Тогда получается, что раз я спрашиваю о природе такой склонности, значит, я какой-то сумасброд?

Сомневаюсь, что вам кто-нибудь интересно ответит на такой вопрос.

Ну, попробовать стоит.

Предположим, вы спрашиваете у кого-то: почему ты хочешь иметь детей? Кто-то не хочет. Но большинство хочет. Почему? Я не знаю.

Может, большинство просто об этом не думает.

Возможно.

Но вы же, как я понимаю, думаете о гораздо большем количестве вещей, чем большинство, разве нет?

В своих книгах – да.

И сформировавшие вас книги заставляли вас думать о вещах, о которых большинство не думает.

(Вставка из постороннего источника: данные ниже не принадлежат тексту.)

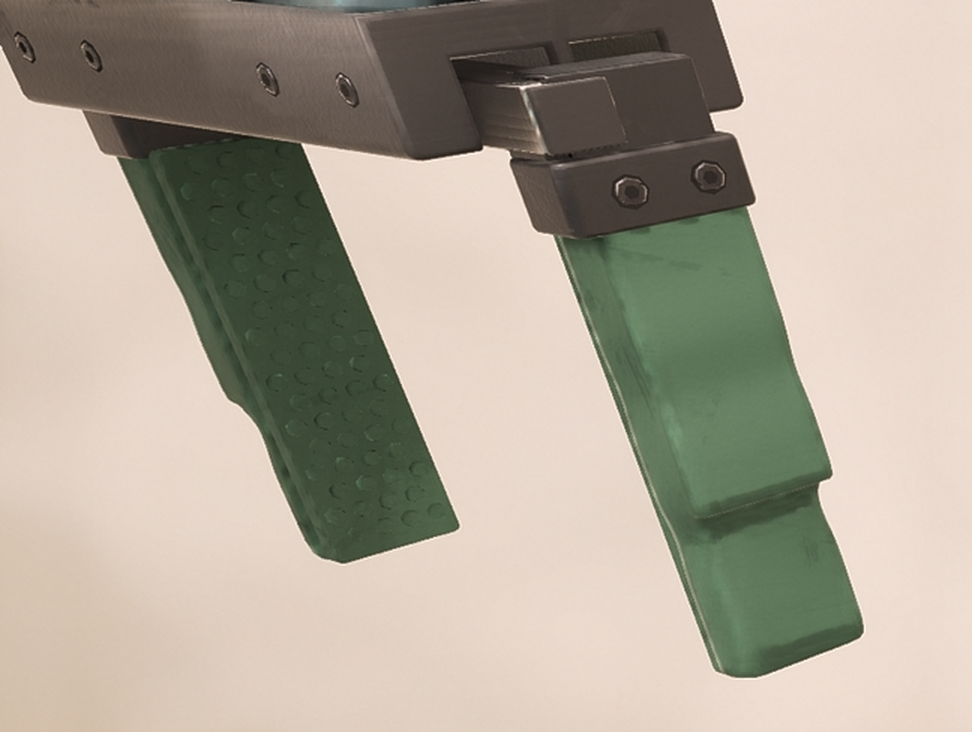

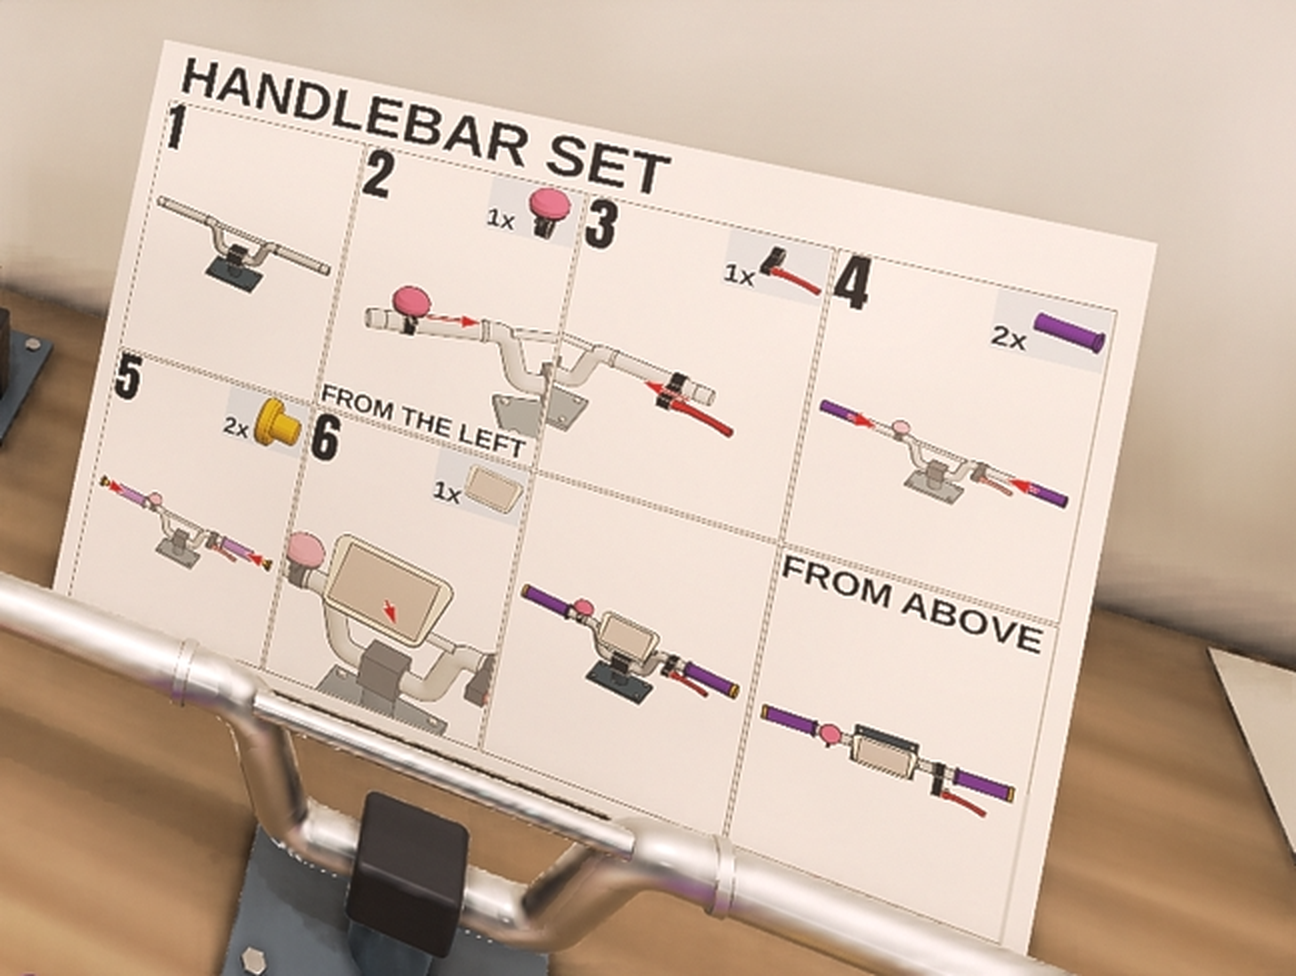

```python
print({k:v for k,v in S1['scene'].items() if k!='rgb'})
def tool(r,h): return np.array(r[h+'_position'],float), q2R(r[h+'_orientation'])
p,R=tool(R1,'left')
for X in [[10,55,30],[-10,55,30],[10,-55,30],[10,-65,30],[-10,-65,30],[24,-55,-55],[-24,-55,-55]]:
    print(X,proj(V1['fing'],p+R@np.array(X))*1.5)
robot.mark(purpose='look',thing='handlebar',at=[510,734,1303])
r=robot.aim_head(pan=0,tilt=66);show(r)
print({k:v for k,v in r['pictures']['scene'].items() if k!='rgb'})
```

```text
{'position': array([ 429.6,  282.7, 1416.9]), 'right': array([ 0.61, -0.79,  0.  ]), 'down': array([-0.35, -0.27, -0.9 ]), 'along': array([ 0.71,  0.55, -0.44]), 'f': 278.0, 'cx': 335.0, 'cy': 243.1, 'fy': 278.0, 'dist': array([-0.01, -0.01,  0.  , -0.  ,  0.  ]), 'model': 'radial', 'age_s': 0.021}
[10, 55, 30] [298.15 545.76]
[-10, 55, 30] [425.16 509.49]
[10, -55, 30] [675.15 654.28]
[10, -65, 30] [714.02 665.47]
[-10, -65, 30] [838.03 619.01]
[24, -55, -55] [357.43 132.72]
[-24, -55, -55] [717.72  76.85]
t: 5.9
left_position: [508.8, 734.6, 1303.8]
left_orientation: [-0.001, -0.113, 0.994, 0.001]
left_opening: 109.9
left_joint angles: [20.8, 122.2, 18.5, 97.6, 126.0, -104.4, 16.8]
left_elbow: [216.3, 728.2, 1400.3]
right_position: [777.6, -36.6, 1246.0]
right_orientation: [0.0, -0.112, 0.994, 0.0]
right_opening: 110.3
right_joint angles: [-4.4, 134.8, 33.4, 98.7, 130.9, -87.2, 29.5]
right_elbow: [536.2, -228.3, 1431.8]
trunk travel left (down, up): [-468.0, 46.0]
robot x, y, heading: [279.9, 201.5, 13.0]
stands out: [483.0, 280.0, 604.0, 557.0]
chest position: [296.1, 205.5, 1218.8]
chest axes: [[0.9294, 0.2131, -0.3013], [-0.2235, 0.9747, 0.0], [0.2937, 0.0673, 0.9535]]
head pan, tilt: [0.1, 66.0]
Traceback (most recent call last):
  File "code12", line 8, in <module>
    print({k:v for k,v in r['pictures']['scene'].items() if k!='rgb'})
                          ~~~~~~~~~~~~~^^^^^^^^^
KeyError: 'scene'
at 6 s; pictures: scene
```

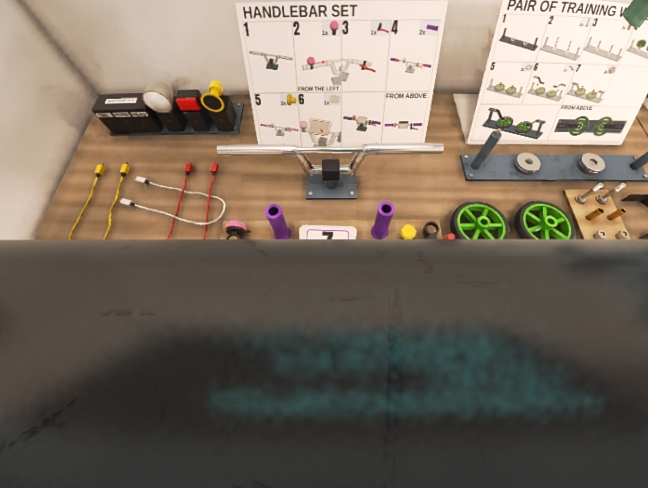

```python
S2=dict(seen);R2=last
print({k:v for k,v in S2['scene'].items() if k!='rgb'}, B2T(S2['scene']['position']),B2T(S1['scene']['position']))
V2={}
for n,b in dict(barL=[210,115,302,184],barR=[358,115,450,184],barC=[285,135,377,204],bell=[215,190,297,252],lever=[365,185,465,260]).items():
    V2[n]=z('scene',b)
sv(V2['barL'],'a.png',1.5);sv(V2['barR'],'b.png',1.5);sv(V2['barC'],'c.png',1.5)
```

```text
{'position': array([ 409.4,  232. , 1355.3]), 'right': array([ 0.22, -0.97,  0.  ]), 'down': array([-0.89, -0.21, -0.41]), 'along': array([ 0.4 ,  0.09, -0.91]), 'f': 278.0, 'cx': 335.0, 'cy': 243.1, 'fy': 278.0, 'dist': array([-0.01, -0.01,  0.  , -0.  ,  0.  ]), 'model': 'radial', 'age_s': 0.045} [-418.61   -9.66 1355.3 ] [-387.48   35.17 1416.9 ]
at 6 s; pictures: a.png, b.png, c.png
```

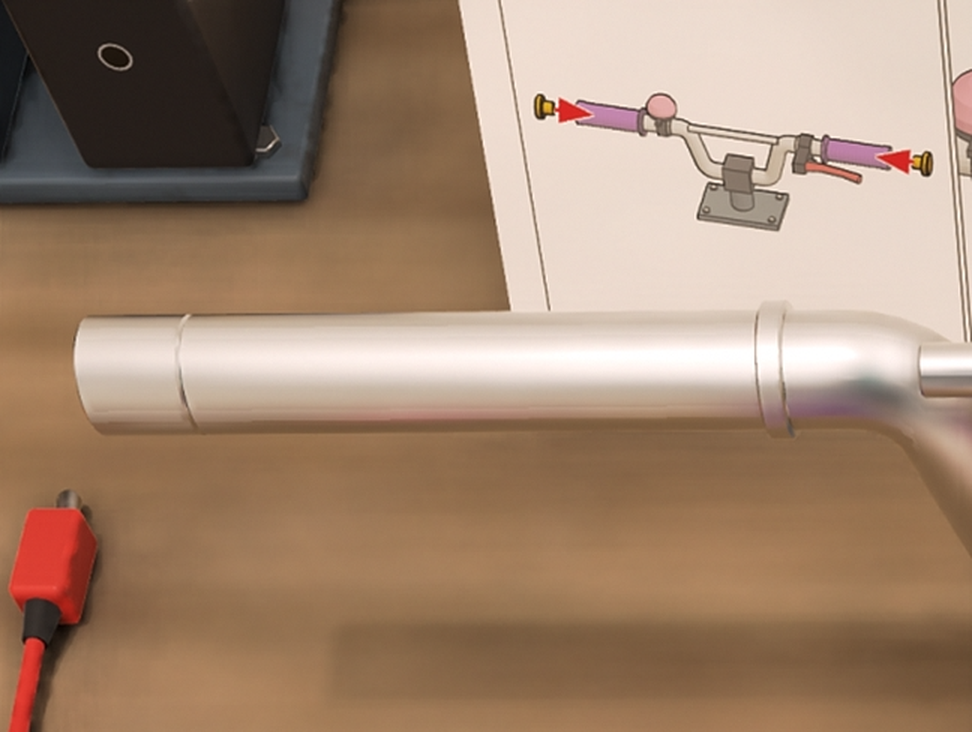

Нет, книги с библиотечных полок по философии никоим образом не освобождают от рутины человеческого существования.

Мне надо придумать хороший последний вопрос, чтобы он был вам хоть немного интересен. Но прежде позвольте спросить: вам когда-нибудь задавали интересный вопрос?

Самые интересные вопросы – частные. Не эти абстрактные вопрошания, а почему эта частная вещь лучше той частной вещи. Это самые интересные вопросы – о мелочах.

Вы не могли бы привести пример? Не уверен, что я вас понял.

Вот оглядываешься на свою жизнь, а кто-то тебя спросит: не понимаю, почему ты тогда поступил так-то? Это может быть очень интересный вопрос. Почему я так поступил? А вопросы о смысле жизни, цели жизни, жизненных идеалах – это все… Заниматься надо чем-то конкретным.

Почему вы не покончили жизнь самоубийством?

Видите, это опять вопрос из серии «Почему вы женились только дваж­ды?», «Почему вы не заработали больше денег?», «Почему вы написали столько книг, а не больше?». Если вы спросите меня, почему я в какой-то момент своей жизни собирался покончить с собой, но не сделал этого, – вот это будет интересный вопрос.

Да, но я слишком мало вас знаю, чтобы задать такой вопрос.

Разумеется. Откуда вам знать?

Получается, что я... значит, я…

Тут ничего не поделаешь, именно так.

И я не могу задать вам интересный вопрос.

Вопросы, которые вам интересны, мне не интересны. Это потому, что у нас разные философские взгляды. Номиналистов обычно не интересуют вопросы, которые интересны картезианцам.

Тем не менее мне очень понравился наш разговор, даже если он был вам не интересен.

Я так не говорил. Не приписывайте мне этих слов.